Slachta was one of the biggest critics of the merger of “his” unit with the anti-corruption police team.
He left the police in protest.
“I say I am leaving rather angry. Some questions asked by some commission members were rather of a personal nature,” Slachta said, adding that some questions were not relating to the reform at all.
The merger of the UOOZ with the corruption squad into the National Centre against Organised Crime (NCOZ) caused a rift between the two major government parties, the Social Democrats (CSSD) of PM Bohuslav Sobotka and the ANO movement of Finance Minister Andrej Babis, which threatened to leave the government.
The police leadership defends the change arguing that the new central body will fight crime more effectively. ANO and other critics called the shakeup suspicious, counter-productive and aimed to oust Slachta.
Slachta said he had proposed to the deputies that they question some of his fellow workers from the UOOZ who could react to some earlier testimonies.
He said they had either left the police or were about to do so.
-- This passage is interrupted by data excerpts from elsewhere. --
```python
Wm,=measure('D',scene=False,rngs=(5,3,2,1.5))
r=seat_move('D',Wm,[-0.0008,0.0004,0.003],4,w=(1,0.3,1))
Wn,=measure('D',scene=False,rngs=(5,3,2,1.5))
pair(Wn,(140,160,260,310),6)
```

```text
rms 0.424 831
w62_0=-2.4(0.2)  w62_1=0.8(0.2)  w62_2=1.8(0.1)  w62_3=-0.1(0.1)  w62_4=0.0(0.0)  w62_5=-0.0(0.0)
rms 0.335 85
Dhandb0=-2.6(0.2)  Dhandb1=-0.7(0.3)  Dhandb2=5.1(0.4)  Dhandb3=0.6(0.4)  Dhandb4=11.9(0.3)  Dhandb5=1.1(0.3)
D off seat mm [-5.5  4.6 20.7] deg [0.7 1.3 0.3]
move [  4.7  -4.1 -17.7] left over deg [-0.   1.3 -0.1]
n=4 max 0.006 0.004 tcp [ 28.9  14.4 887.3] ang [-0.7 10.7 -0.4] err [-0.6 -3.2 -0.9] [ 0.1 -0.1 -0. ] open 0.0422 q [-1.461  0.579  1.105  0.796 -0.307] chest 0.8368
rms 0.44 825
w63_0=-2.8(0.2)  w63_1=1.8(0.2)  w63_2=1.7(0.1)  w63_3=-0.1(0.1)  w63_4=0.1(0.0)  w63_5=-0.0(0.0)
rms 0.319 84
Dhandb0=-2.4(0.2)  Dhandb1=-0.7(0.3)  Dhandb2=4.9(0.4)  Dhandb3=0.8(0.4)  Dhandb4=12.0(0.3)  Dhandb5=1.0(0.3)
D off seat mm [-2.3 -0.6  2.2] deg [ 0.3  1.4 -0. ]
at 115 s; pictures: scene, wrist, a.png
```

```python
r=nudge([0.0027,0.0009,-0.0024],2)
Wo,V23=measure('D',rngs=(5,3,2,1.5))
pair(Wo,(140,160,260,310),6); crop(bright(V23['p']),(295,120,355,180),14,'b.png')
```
They should explain their reasons to the commission, he added.
After the questioning of another witness, investigator Milan Vaculik from the General Inspection Body of Security Forces (GIBS), the commission head Pavel Blazek (Civic Democrats, ODS) indicated that Police President Tomas Tuhy is not related to an SMS message warning about a planned anti-corruption police raid.
Blazek said the version presented by former detective Jiri Komarek and presented in some media was untrue.
In June, Komarek accused Tuhy of a brutal leak of information and said suspects received a warning SMS sent from a phone used by Tuhy’s relatives.